Solubilization of single-walled carbon nanotubes by using polycyclic aromatic ammonium amphiphiles in water--strategy for the design of high-performance solubilizers.

We describe the design of polycyclic aromatic compounds with high performance that dissolve single-walled carbon nanotubes (SWNTs). Synthetic amphiphiles trimethyl-(2-oxo-2-phenylethyl)-ammonium bromide (1) and trimethyl-(2-naphthalen-2-yl-2-oxo-ethyl)-ammonium bromide (2) carrying a phenyl or a naphtyl moiety were not able to dissolve/disperse SWNTs in water. By contrast, trimethyl-(2-oxo-2-phenanthren-9-yl-ethyl)-ammonium bromide (3) solubilized SWNTs, although the solubilization ability was lower than that of trimethyl-(2-oxo-2-pyrene-1-yl-ethyl)-ammonium bromide (4) (solubilization behavior observed by using 4 was described briefly in reference 4a). Transmission electron microscopy (TEM), as well as visible/near-IR, fluorescence, and near-IR photoluminescence spectroscopies were employed to reveal the solubilization properties of 4 in water, and to compare these results with those obtained by using sodium dodecyl sulfate (SDS) and hexadecyltrimethylammonium bromide (HTAB) as solubilizers.
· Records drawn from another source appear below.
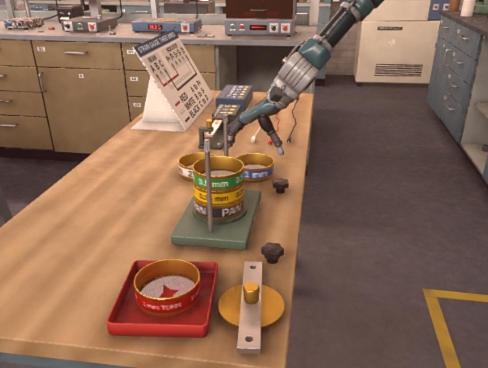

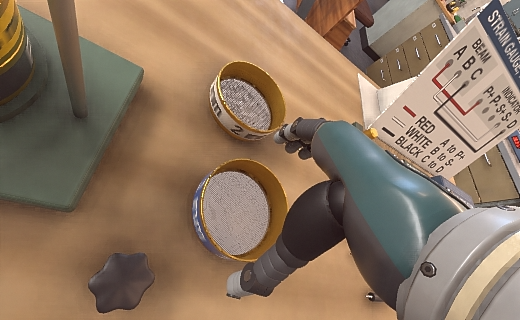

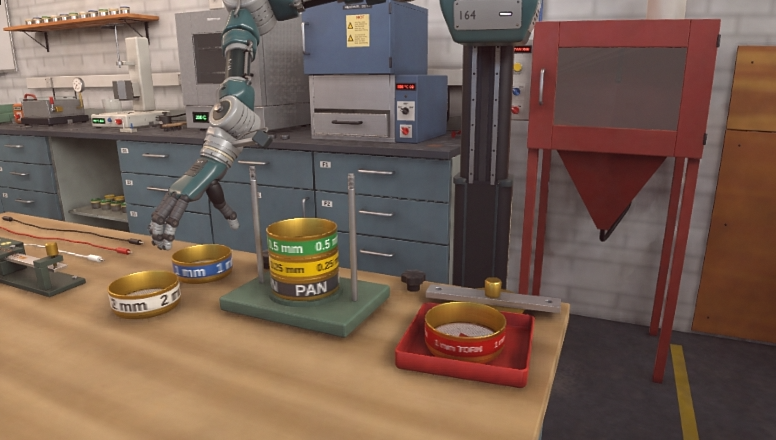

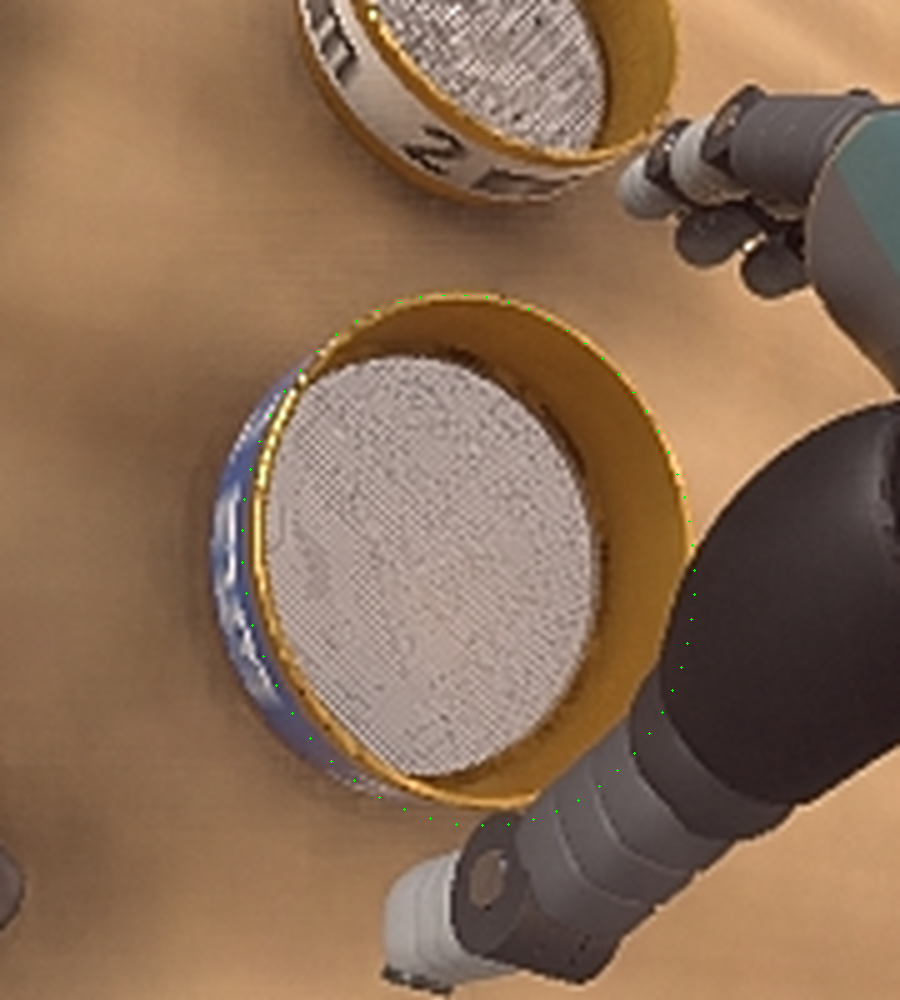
Compound 4 solubilized both the as-produced SWNTs (raw-SWNTs) and purified SWNTs under mild experimental conditions, and the solubilization ability was better than that of SDS and HTAB. Near-IR photoluminescence measurements revealed that the chiral indices of the SWNTs dissolved in an aqueous solution of 4 were quite different from those obtained by using micelles of SDS and HTAB; for a SWNTs/4 solution, the intensity of the (7,6), (9,5), and (12,1) indices were strong and the chirality distribution was narrower than those of the micellar solutions. This indicates that the aqueous solution of 4 has a tendency to dissolve semiconducting SWNTs with diameters in the range of 0.89-1.0 nm, which are larger than those SWNTs (0.76-0.97 nm) dissolved in the aqueous micelles of SDS and HTAB.